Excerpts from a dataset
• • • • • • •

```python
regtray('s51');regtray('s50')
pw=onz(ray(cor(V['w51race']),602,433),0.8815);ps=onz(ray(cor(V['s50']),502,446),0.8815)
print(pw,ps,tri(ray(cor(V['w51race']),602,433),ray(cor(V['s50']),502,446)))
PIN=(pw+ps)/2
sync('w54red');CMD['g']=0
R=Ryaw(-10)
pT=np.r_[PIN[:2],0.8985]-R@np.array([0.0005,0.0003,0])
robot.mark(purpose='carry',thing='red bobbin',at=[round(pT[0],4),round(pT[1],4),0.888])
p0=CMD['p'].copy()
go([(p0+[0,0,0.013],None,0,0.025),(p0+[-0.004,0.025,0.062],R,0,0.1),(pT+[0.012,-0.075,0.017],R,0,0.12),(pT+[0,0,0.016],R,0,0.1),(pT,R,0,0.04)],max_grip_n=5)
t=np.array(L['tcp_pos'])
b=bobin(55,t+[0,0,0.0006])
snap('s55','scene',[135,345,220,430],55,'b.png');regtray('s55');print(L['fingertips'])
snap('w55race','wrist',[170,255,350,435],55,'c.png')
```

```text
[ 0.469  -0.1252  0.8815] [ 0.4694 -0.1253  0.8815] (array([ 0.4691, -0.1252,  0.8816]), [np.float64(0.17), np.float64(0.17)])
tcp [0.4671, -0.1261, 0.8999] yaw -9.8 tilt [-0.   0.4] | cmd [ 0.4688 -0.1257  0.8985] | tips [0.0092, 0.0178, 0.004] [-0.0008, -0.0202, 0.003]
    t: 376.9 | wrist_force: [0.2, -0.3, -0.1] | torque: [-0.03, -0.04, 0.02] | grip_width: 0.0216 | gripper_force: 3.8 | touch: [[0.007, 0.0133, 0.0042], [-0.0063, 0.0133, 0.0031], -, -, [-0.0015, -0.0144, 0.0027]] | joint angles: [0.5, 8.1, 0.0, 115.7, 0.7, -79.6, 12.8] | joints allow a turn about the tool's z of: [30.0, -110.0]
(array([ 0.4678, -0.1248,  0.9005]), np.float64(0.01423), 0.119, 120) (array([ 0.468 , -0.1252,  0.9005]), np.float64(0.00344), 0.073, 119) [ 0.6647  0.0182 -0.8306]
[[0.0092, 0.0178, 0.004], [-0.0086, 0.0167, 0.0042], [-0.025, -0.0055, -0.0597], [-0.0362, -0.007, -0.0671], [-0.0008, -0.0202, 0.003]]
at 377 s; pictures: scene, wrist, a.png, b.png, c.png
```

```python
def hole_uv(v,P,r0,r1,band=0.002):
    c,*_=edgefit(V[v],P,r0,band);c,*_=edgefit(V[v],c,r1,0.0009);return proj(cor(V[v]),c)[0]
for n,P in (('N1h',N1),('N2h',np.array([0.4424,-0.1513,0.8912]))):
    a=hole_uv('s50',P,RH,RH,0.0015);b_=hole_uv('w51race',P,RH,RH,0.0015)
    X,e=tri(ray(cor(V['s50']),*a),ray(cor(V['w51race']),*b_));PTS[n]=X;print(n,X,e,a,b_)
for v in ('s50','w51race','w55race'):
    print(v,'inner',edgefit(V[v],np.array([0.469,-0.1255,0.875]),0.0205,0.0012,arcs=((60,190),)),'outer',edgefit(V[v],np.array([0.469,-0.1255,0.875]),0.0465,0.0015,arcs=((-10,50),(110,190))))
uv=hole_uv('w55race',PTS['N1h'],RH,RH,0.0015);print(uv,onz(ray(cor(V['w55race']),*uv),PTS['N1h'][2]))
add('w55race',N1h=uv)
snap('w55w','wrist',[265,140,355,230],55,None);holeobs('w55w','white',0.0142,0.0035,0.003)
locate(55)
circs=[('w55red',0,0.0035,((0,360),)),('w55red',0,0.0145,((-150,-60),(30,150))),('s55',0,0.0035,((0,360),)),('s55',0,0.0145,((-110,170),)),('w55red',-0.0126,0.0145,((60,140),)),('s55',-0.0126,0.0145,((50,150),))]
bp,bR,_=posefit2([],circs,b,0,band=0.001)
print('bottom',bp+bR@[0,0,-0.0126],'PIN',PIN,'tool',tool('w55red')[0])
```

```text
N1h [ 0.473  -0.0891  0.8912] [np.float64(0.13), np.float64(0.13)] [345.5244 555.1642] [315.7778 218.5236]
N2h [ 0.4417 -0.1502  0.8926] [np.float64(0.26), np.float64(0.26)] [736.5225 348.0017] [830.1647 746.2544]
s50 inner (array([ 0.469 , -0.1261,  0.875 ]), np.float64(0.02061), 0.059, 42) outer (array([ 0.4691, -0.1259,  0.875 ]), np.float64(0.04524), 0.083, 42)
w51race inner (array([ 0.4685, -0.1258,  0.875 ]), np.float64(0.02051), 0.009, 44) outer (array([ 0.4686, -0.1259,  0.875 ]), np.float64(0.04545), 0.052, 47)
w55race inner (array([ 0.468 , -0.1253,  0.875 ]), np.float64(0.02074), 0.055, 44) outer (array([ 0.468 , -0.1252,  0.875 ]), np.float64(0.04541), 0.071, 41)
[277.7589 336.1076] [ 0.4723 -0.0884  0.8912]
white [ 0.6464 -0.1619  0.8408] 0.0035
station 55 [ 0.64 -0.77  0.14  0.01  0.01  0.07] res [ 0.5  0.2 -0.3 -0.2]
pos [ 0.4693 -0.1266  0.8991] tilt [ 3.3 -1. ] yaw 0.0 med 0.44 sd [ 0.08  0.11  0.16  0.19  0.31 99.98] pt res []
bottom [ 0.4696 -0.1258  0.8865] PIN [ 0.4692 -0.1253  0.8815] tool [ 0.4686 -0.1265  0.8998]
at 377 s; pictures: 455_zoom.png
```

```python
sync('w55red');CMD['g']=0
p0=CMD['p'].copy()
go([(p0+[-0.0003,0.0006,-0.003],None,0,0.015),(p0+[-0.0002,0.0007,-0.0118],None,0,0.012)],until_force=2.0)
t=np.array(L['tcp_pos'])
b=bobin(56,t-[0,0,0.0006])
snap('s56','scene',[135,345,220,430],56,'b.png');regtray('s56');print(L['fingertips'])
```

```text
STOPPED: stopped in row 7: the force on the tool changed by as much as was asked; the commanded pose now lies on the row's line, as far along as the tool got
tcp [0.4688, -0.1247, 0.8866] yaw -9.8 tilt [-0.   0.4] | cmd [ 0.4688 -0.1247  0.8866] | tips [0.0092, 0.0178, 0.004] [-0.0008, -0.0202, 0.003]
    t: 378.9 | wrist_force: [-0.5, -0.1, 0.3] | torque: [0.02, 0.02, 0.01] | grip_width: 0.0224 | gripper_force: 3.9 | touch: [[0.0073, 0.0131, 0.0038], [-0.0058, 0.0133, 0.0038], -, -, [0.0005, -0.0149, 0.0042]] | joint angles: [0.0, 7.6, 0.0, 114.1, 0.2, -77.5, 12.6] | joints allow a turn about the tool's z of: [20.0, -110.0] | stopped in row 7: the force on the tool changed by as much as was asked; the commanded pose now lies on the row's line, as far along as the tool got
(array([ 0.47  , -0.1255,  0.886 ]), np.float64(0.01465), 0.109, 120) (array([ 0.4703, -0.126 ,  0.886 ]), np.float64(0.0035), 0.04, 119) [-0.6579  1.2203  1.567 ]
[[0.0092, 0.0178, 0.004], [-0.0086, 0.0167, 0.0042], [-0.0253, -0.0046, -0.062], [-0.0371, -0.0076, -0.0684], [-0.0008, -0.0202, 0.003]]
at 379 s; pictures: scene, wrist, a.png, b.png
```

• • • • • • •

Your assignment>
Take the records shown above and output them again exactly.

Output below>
```python
regtray('s51');regtray('s50')
pw=onz(ray(cor(V['w51race']),602,433),0.8815);ps=onz(ray(cor(V['s50']),502,446),0.8815)
print(pw,ps,tri(ray(cor(V['w51race']),602,433),ray(cor(V['s50']),502,446)))
PIN=(pw+ps)/2
sync('w54red');CMD['g']=0
R=Ryaw(-10)
pT=np.r_[PIN[:2],0.8985]-R@np.array([0.0005,0.0003,0])
robot.mark(purpose='carry',thing='red bobbin',at=[round(pT[0],4),round(pT[1],4),0.888])
p0=CMD['p'].copy()
go([(p0+[0,0,0.013],None,0,0.025),(p0+[-0.004,0.025,0.062],R,0,0.1),(pT+[0.012,-0.075,0.017],R,0,0.12),(pT+[0,0,0.016],R,0,0.1),(pT,R,0,0.04)],max_grip_n=5)
t=np.array(L['tcp_pos'])
b=bobin(55,t+[0,0,0.0006])
snap('s55','scene',[135,345,220,430],55,'b.png');regtray('s55');print(L['fingertips'])
snap('w55race','wrist',[170,255,350,435],55,'c.png')
```

```text
[ 0.469  -0.1252  0.8815] [ 0.4694 -0.1253  0.8815] (array([ 0.4691, -0.1252,  0.8816]), [np.float64(0.17), np.float64(0.17)])
tcp [0.4671, -0.1261, 0.8999] yaw -9.8 tilt [-0.   0.4] | cmd [ 0.4688 -0.1257  0.8985] | tips [0.0092, 0.0178, 0.004] [-0.0008, -0.0202, 0.003]
    t: 376.9 | wrist_force: [0.2, -0.3, -0.1] | torque: [-0.03, -0.04, 0.02] | grip_width: 0.0216 | gripper_force: 3.8 | touch: [[0.007, 0.0133, 0.0042], [-0.0063, 0.0133, 0.0031], -, -, [-0.0015, -0.0144, 0.0027]] | joint angles: [0.5, 8.1, 0.0, 115.7, 0.7, -79.6, 12.8] | joints allow a turn about the tool's z of: [30.0, -110.0]
(array([ 0.4678, -0.1248,  0.9005]), np.float64(0.01423), 0.119, 120) (array([ 0.468 , -0.1252,  0.9005]), np.float64(0.00344), 0.073, 119) [ 0.6647  0.0182 -0.8306]
[[0.0092, 0.0178, 0.004], [-0.0086, 0.0167, 0.0042], [-0.025, -0.0055, -0.0597], [-0.0362, -0.007, -0.0671], [-0.0008, -0.0202, 0.003]]
at 377 s; pictures: scene, wrist, a.png, b.png, c.png
```

```python
def hole_uv(v,P,r0,r1,band=0.002):
    c,*_=edgefit(V[v],P,r0,band);c,*_=edgefit(V[v],c,r1,0.0009);return proj(cor(V[v]),c)[0]
for n,P in (('N1h',N1),('N2h',np.array([0.4424,-0.1513,0.8912]))):
    a=hole_uv('s50',P,RH,RH,0.0015);b_=hole_uv('w51race',P,RH,RH,0.0015)
    X,e=tri(ray(cor(V['s50']),*a),ray(cor(V['w51race']),*b_));PTS[n]=X;print(n,X,e,a,b_)
for v in ('s50','w51race','w55race'):
    print(v,'inner',edgefit(V[v],np.array([0.469,-0.1255,0.875]),0.0205,0.0012,arcs=((60,190),)),'outer',edgefit(V[v],np.array([0.469,-0.1255,0.875]),0.0465,0.0015,arcs=((-10,50),(110,190))))
uv=hole_uv('w55race',PTS['N1h'],RH,RH,0.0015);print(uv,onz(ray(cor(V['w55race']),*uv),PTS['N1h'][2]))
add('w55race',N1h=uv)
snap('w55w','wrist',[265,140,355,230],55,None);holeobs('w55w','white',0.0142,0.0035,0.003)
locate(55)
circs=[('w55red',0,0.0035,((0,360),)),('w55red',0,0.0145,((-150,-60),(30,150))),('s55',0,0.0035,((0,360),)),('s55',0,0.0145,((-110,170),)),('w55red',-0.0126,0.0145,((60,140),)),('s55',-0.0126,0.0145,((50,150),))]
bp,bR,_=posefit2([],circs,b,0,band=0.001)
print('bottom',bp+bR@[0,0,-0.0126],'PIN',PIN,'tool',tool('w55red')[0])
```

```text
N1h [ 0.473  -0.0891  0.8912] [np.float64(0.13), np.float64(0.13)] [345.5244 555.1642] [315.7778 218.5236]
N2h [ 0.4417 -0.1502  0.8926] [np.float64(0.26), np.float64(0.26)] [736.5225 348.0017] [830.1647 746.2544]
s50 inner (array([ 0.469 , -0.1261,  0.875 ]), np.float64(0.02061), 0.059, 42) outer (array([ 0.4691, -0.1259,  0.875 ]), np.float64(0.04524), 0.083, 42)
w51race inner (array([ 0.4685, -0.1258,  0.875 ]), np.float64(0.02051), 0.009, 44) outer (array([ 0.4686, -0.1259,  0.875 ]), np.float64(0.04545), 0.052, 47)
w55race inner (array([ 0.468 , -0.1253,  0.875 ]), np.float64(0.02074), 0.055, 44) outer (array([ 0.468 , -0.1252,  0.875 ]), np.float64(0.04541), 0.071, 41)
[277.7589 336.1076] [ 0.4723 -0.0884  0.8912]
white [ 0.6464 -0.1619  0.8408] 0.0035
station 55 [ 0.64 -0.77  0.14  0.01  0.01  0.07] res [ 0.5  0.2 -0.3 -0.2]
pos [ 0.4693 -0.1266  0.8991] tilt [ 3.3 -1. ] yaw 0.0 med 0.44 sd [ 0.08  0.11  0.16  0.19  0.31 99.98] pt res []
bottom [ 0.4696 -0.1258  0.8865] PIN [ 0.4692 -0.1253  0.8815] tool [ 0.4686 -0.1265  0.8998]
at 377 s; pictures: 455_zoom.png
```

```python
sync('w55red');CMD['g']=0
p0=CMD['p'].copy()
go([(p0+[-0.0003,0.0006,-0.003],None,0,0.015),(p0+[-0.0002,0.0007,-0.0118],None,0,0.012)],until_force=2.0)
t=np.array(L['tcp_pos'])
b=bobin(56,t-[0,0,0.0006])
snap('s56','scene',[135,345,220,430],56,'b.png');regtray('s56');print(L['fingertips'])
```

```text
STOPPED: stopped in row 7: the force on the tool changed by as much as was asked; the commanded pose now lies on the row's line, as far along as the tool got
tcp [0.4688, -0.1247, 0.8866] yaw -9.8 tilt [-0.   0.4] | cmd [ 0.4688 -0.1247  0.8866] | tips [0.0092, 0.0178, 0.004] [-0.0008, -0.0202, 0.003]
    t: 378.9 | wrist_force: [-0.5, -0.1, 0.3] | torque: [0.02, 0.02, 0.01] | grip_width: 0.0224 | gripper_force: 3.9 | touch: [[0.0073, 0.0131, 0.0038], [-0.0058, 0.0133, 0.0038], -, -, [0.0005, -0.0149, 0.0042]] | joint angles: [0.0, 7.6, 0.0, 114.1, 0.2, -77.5, 12.6] | joints allow a turn about the tool's z of: [20.0, -110.0] | stopped in row 7: the force on the tool changed by as much as was asked; the commanded pose now lies on the row's line, as far along as the tool got
(array([ 0.47  , -0.1255,  0.886 ]), np.float64(0.01465), 0.109, 120) (array([ 0.4703, -0.126 ,  0.886 ]), np.float64(0.0035), 0.04, 119) [-0.6579  1.2203  1.567 ]
[[0.0092, 0.0178, 0.004], [-0.0086, 0.0167, 0.0042], [-0.0253, -0.0046, -0.062], [-0.0371, -0.0076, -0.0684], [-0.0008, -0.0202, 0.003]]
at 379 s; pictures: scene, wrist, a.png, b.png
```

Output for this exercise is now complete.